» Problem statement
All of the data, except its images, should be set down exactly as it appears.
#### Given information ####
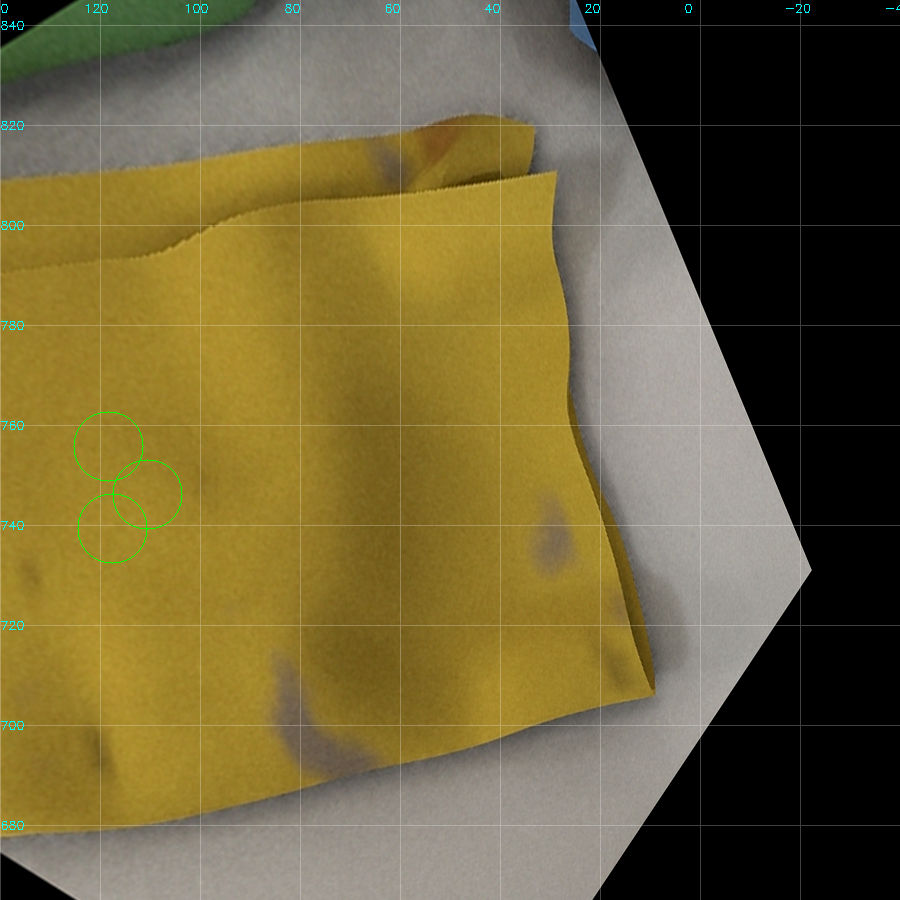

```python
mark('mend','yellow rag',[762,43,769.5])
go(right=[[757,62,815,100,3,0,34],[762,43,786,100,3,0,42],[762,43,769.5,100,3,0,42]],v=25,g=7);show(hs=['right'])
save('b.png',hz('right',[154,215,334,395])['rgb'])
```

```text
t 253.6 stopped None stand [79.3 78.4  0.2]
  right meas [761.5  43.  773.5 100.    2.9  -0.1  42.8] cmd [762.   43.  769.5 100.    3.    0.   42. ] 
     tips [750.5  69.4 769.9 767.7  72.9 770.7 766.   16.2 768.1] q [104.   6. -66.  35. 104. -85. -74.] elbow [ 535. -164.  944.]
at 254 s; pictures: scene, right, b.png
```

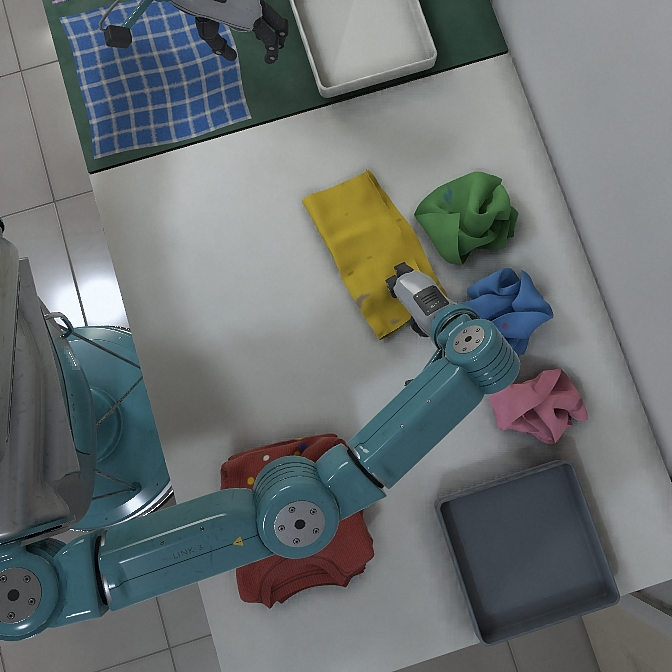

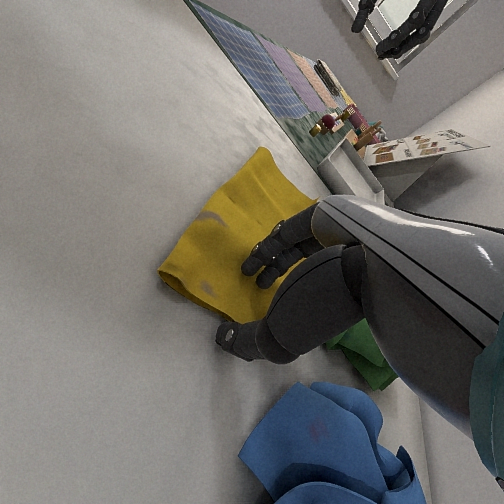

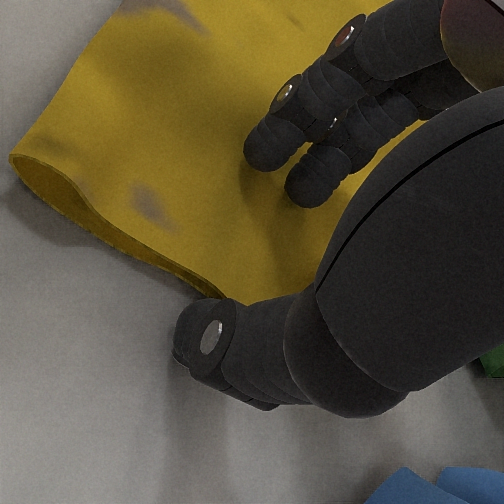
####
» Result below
```python
mark('mend','yellow rag',[762,43,769.5])
go(right=[[757,62,815,100,3,0,34],[762,43,786,100,3,0,42],[762,43,769.5,100,3,0,42]],v=25,g=7);show(hs=['right'])
save('b.png',hz('right',[154,215,334,395])['rgb'])
```

```text
t 253.6 stopped None stand [79.3 78.4  0.2]
  right meas [761.5  43.  773.5 100.    2.9  -0.1  42.8] cmd [762.   43.  769.5 100.    3.    0.   42. ] 
     tips [750.5  69.4 769.9 767.7  72.9 770.7 766.   16.2 768.1] q [104.   6. -66.  35. 104. -85. -74.] elbow [ 535. -164.  944.]
at 254 s; pictures: scene, right, b.png
```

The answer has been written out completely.